Réinvestir l’Indo-Pacifique

En Afrique, continent d’avenir et gisement de matières premières indispensables à l’émergence des pays du Nord, comme dans l’Indo-Pacifique qui contribuera d’ici à 2030 à environ 60 % du PIB mondial, Paris joue une part de son destin. Sur l’Indo-Pacifique, nouveau centre de gravité du monde, les enjeux sont d’ordre hautement politiques, géostratégiques et géoéconomiques.

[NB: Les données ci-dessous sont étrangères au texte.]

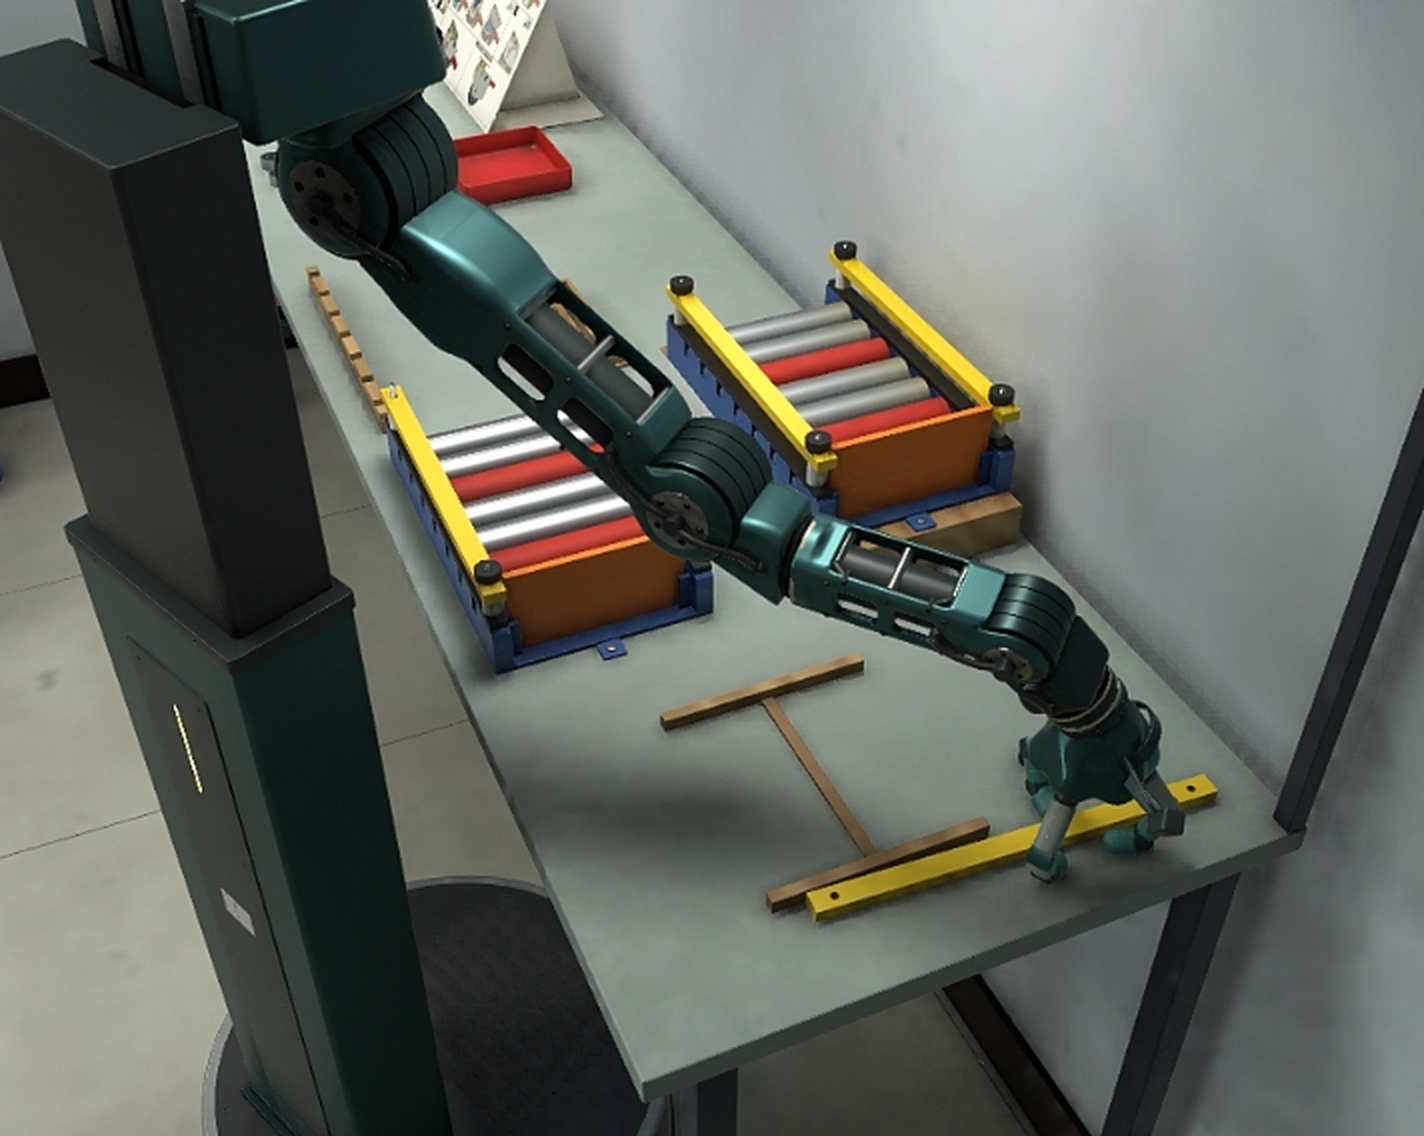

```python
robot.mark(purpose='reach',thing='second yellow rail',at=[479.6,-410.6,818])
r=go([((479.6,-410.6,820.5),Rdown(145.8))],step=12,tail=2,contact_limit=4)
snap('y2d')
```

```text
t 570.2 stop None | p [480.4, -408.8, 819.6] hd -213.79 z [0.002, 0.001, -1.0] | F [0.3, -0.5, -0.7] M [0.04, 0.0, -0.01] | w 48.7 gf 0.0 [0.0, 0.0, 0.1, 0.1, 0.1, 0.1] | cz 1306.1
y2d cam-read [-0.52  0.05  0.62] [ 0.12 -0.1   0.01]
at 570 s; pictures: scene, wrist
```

C’est à la lueur de ce contexte qu’il faut analyser la crise qui a récemment secoué la Nouvelle-Calédonie et dont les revendications, finalement, ne sont pas si éloignées de celles que l’on voit monter en Afrique.

Dans cette partie du monde, les États-Unis et le Royaume-Uni, alliés de l’Australie dans le cadre de l’alliance militaire Aukus, sont en concurrence ouverte avec la Chine. On prête à Pékin, qui a injecté ces dernières années plusieurs milliards de dollars dans les pays insulaires du Pacifique, l’intention de construire une base militaire dans la zone et de chercher à s’approvisionner en réserve de nickel. La Nouvelle-Calédonie possède environ 10 % des réserves mondiales de nickel, métal utilisé dans la fabrication d’acier inoxydable et de batteries électriques. De surcroît, sur le plan géopolitique, la Nouvelle-Calédonie garantit à la France l’accès à un vaste domaine maritime sur 10,2 millions de kilomètres carrés, des points d’appui dans les océans Indien et Pacifique et un statut de puissance moyenne.

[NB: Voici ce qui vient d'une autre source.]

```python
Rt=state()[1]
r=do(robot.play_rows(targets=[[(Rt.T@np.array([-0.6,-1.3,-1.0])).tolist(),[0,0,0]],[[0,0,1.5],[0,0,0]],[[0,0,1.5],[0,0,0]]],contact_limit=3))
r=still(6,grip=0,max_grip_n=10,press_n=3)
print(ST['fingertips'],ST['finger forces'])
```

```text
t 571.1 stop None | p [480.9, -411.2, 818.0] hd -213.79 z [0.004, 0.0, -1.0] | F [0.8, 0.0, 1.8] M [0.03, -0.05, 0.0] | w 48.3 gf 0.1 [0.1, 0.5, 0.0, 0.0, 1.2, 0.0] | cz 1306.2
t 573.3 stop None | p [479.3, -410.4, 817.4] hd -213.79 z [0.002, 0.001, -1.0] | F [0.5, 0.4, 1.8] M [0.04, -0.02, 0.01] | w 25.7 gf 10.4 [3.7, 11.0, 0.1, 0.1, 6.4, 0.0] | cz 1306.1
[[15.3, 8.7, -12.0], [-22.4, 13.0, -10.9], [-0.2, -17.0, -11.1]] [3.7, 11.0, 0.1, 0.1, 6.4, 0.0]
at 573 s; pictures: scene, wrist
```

Repenser le rapport avec ses ex-colonies et ses périphéries

Les revendications africaines ne manquent pas de similitudes avec celles entendues en Nouvelle-Calédonie au moment de la crise dans l’archipel. S’il est vrai qu’un centre ne tient que grâce à ses marges, alors il devient plus qu’urgent pour la France de repenser son rapport à ses anciennes colonies d’Afrique et ses périphéries ultramarines. Paris peut encore participer à l’écriture de l’Histoire contemporaine, à condition d’écouter les « singularités qui se soulèvent » un peu partout dans son ancien empire colonial. Sans quoi, les fortes aspirations qui émergent, de Dakar à Nouméa, pourraient, si elles ne sont pas entendues, précipiter le déclassement de la France. C’est précisément pourquoi la visite du président sénégalais est un tournant majeur pour Paris.